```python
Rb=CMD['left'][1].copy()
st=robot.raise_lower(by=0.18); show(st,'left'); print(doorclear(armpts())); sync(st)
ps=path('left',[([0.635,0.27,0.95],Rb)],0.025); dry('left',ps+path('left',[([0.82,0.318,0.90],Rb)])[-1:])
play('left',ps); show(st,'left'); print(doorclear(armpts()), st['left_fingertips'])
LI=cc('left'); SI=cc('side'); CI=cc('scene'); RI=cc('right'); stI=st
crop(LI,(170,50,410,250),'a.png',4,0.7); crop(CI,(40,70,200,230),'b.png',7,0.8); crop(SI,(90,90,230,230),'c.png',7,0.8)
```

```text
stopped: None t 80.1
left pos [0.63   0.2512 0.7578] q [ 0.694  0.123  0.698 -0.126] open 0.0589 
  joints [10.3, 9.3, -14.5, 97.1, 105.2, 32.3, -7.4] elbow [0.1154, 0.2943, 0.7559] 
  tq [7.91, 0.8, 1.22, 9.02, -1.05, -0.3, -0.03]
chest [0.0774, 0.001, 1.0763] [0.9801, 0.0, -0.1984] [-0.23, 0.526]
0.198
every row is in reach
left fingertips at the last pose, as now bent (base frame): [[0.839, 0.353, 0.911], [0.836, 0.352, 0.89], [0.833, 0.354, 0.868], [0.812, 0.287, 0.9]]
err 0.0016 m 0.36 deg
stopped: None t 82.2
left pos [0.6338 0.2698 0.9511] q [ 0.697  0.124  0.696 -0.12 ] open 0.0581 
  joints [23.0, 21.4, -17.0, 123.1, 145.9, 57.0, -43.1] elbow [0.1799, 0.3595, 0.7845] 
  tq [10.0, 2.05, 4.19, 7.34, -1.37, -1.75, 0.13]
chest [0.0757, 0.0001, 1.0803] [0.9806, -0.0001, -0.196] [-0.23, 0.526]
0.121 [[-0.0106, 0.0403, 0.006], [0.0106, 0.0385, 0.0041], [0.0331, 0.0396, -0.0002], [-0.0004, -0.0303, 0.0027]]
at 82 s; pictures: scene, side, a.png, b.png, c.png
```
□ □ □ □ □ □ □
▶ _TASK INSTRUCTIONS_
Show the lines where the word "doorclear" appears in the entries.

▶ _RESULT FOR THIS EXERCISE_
st=robot.raise_lower(by=0.18); show(st,'left'); print(doorclear(armpts())); sync(st)
play('left',ps); show(st,'left'); print(doorclear(armpts()), st['left_fingertips'])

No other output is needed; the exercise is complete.